| by Laksiri Fernando
(
December 22, 2012, Sydney, Sri Lanka Guardian) As reported by the Media on 21
December 2012, the Central Committee of the Communist Party of Sri Lanka has
decided almost unanimously not to be involved in any manner in the impeachment
effort of the government against the Chief Justice. As the members have
correctly pointed out “it is important to see the real reasons behind the
impeachment.” They have identified that “while the immediate reason was the
judgement of the Supreme Court on the Divineguma Bill, the long term aim is to
have a judiciary that is subservient to the Mahinda Rajapaksa regime,” as
reported.
It
is not exactly clear whether they in fact have officially used the term
‘Rajapaksa regime.’ If they have, it would be difficult for them logically to
affiliate with such a personalised regime in the future.

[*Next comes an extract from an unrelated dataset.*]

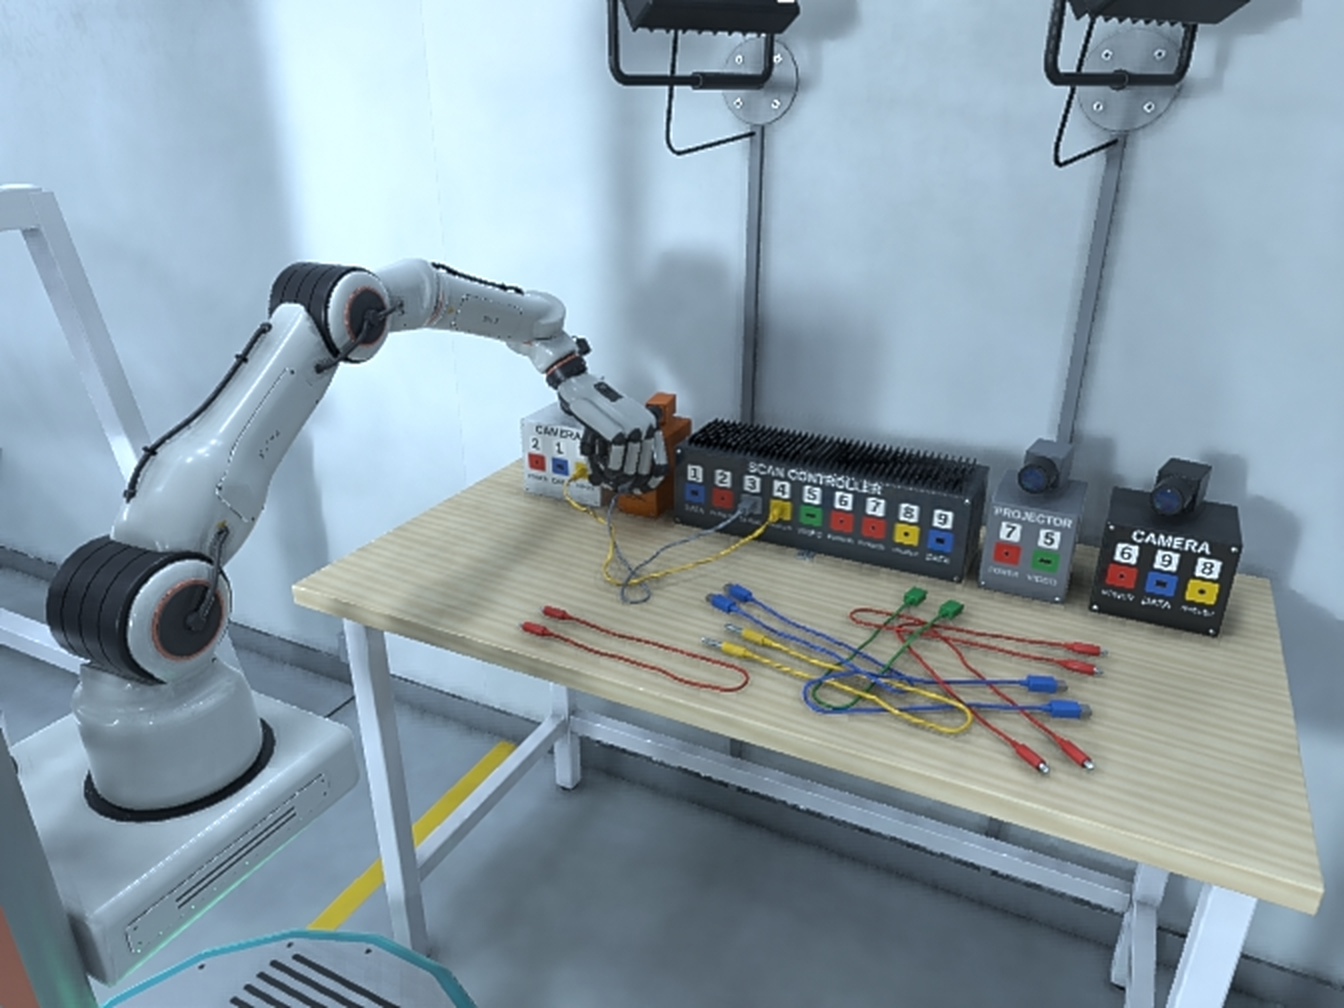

Even if they mean
merely the ‘Executive,’ it is sufficient at this juncture to remind the left
affiliated sections of the UPFA, including individuals, that there is something
fundamentally wrong with the impeachment motion by the government contravening
all the democratic norms of justice, constitutionality and rule of law in the
country. Therefore, this decision of the CP should be hailed by all sections of
the democratic forces in Sri Lanka irrespective of party or ethnic affiliation.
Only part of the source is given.